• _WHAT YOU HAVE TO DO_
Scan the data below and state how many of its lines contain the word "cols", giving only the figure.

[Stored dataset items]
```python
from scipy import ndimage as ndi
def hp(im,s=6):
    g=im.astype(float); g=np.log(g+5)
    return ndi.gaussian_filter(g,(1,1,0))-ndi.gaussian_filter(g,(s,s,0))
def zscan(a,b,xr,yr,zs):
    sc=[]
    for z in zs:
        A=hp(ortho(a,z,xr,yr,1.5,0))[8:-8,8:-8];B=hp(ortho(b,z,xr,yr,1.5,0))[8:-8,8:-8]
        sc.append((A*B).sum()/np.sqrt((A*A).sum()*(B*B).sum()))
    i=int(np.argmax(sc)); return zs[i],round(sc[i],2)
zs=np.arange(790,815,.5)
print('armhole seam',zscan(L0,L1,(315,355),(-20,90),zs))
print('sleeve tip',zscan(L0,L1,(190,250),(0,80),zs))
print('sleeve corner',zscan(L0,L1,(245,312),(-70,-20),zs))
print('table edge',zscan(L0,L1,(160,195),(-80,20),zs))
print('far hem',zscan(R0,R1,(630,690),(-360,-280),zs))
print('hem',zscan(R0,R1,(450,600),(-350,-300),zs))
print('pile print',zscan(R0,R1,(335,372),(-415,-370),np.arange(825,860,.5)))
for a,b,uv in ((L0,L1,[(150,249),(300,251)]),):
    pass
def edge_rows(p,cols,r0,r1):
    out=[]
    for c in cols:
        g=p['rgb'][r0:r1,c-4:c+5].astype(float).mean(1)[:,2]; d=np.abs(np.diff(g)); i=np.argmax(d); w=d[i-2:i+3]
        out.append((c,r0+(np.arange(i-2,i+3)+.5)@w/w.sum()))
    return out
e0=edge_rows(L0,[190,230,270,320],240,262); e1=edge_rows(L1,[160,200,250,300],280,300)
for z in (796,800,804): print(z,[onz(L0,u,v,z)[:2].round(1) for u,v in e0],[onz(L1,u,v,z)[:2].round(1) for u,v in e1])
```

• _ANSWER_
2